Pre-germinated brown rice alleviates non-alcoholic fatty liver disease induced by high fructose and high fat intake in rat

Abstract

In past researches, we had been proved the action mechanism of pre-germinated brown rice (PGBR) to treat metabolic syndrome and diabetes mellitus. This study was to investigate the protective effect of PGBR in high fructose and high fat-induced non-alcoholic fatty liver disease (NAFLD) in rodents. WKY rats were divided into: Control group was fed normal drinking water and diet; FLD group was fed 10% high-fructose-water (HFW) and high-fat-diet (HFD); PGBR group was given HFW, and HFD mixed PGBR. After four weeks, the body, hepatic and cardiac weight gains of FLD group had significant increases than that of Control group. The enhanced blood pressure and heart rate, hypertriglyceridemia, hyperuricemia, and higher liver function index (GPT levels) were observed; meanwhile, the IL-6 and TNF-α levels of serum, and TG level of liver were also elevated in FLD group. The related protein expressions of lipid synthesis, inflammation, cardiac fibrosis, and hypertrophy were deteriorated by HFW/HFD. However, in treatment group, PGBR decreased all above influenced parameters, additionally GOT; and related protein expressions. PGBR treated HFW/HFD-induced NAFLD and cardiac complications might be via improving lipid homeostasis, and inhibiting inflammation. Together, PGBR could be used as a healthy food for controlling NAFLD and its' cardiac dysfunction.
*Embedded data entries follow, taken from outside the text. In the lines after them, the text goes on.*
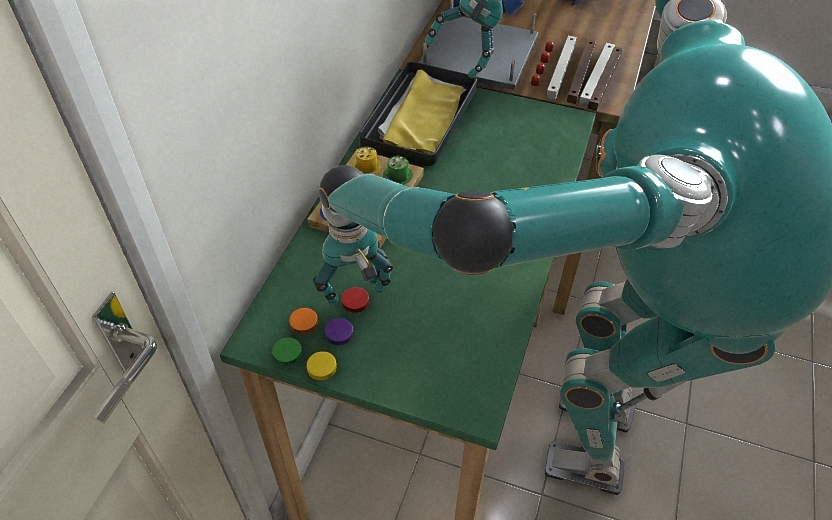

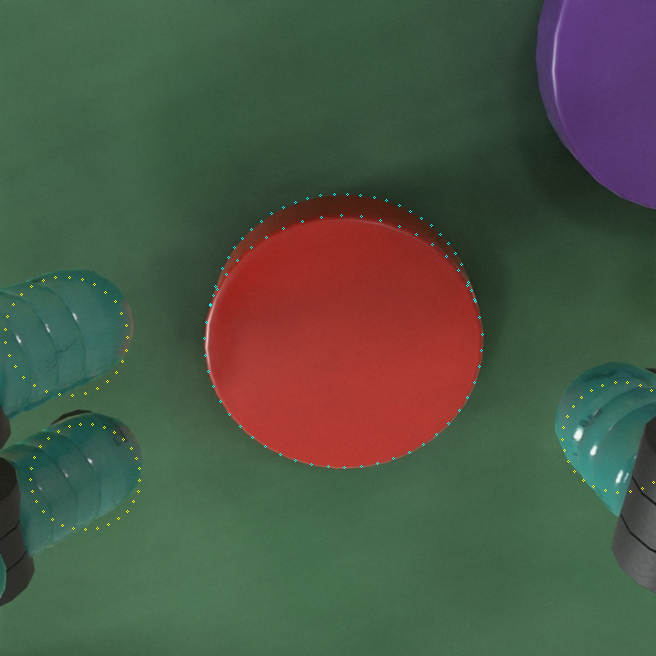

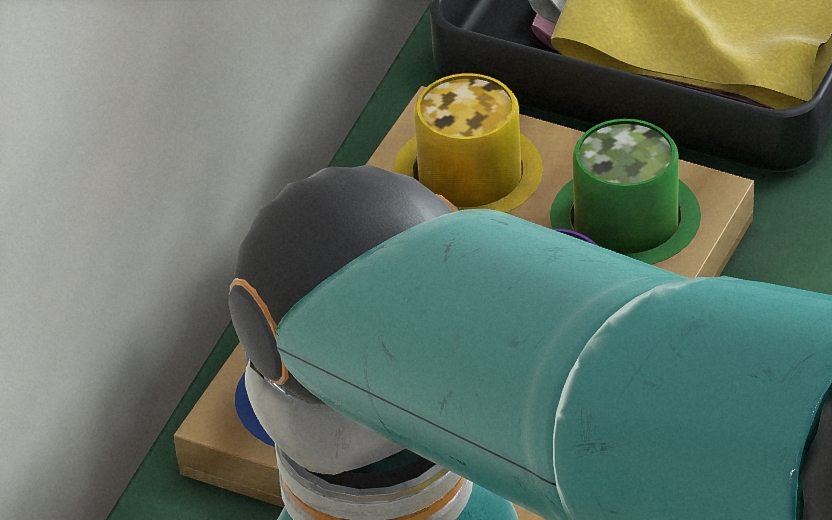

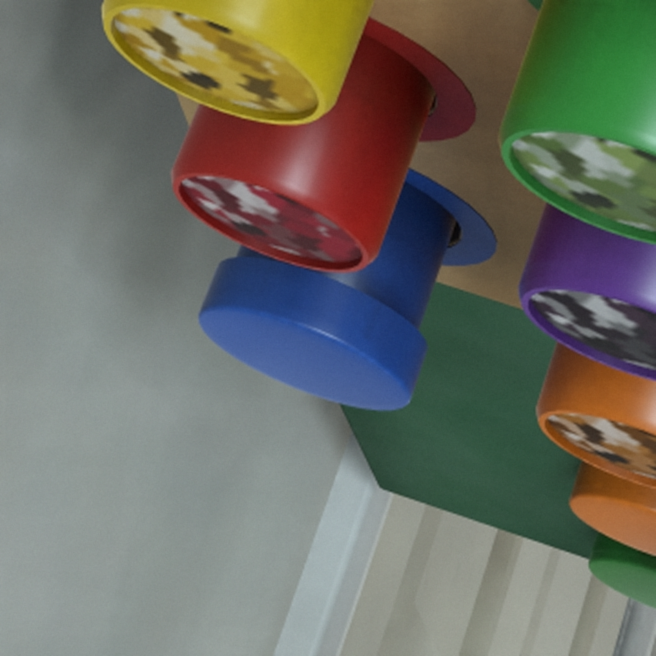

Keywords: NAFLD; PGBR; cardiac fibrosis and hypertrophy; inflammation.

Fig. 1.

The effects of PGBR on the fructose metabolism and lipid synthesis pathway in liver from NAFLD WKY. (A) Representative western blot images of protein bands. (B) Analysis of protein band density ratios after normalization against β-actin. Values are represented as means ± SD (n = 8). *p<0.05 (compared to Control group), ‍^#p<0.05 (compared to FLD group).

Fig. 2.

The effects of PGBR on the inflammatory signaling and antioxidant enzymes in liver from NAFLD WKY. (A) Representative western blot images of protein bands. (B) Analysis of protein band density ratios after normalization against β-actin. Values are represented as means ± SD (n = 8). *p<0.05 (compared to Control group), ‍^#p<0.05 (compared to FLD group).

Fig. 3.

The effects of PGBR on the inflammatory signaling in heart from NAFLD WKY. (A) Representative western blot images of protein bands. (B) Analysis of protein band density ratios after normalization against β-actin. Values are represented as means ± SD. (n = 8). *p<0.05 (compared to Control group), ‍^#p<0.05 (compared to FLD group).

Fig. 4.

The effects of PGBR on aberrant cardiac hypertrophy and fibrosis markers in heart from NAFLD WKY. (A) Representative western blot images of protein bands. (B) Analysis of protein bands density ratio after normalization against β-actin. Values are represented as means ± SD (n = 8). *p<0.05 (compared to control group), ‍^#p<0.05 (compared to DM group).

Fig. 5.

Hypothetical mechanisms of PGBR in high fructose/high fat intake-induced non-alcoholic fatty liver disease (NAFLD). The action mechanisms of PGBR ameliorating the metabolism of fructose and the biosynthesis of lipids, expression of PPARs and inflammation. Taken together, PGBR was able to ameliorate hypertriglyceridemia, hyperuricemia, liver function index, hepatic weight gain; and improved blood pressure and heart rate enhancement, cardiac hypertrophy and fibrosis, cardiac weight gain.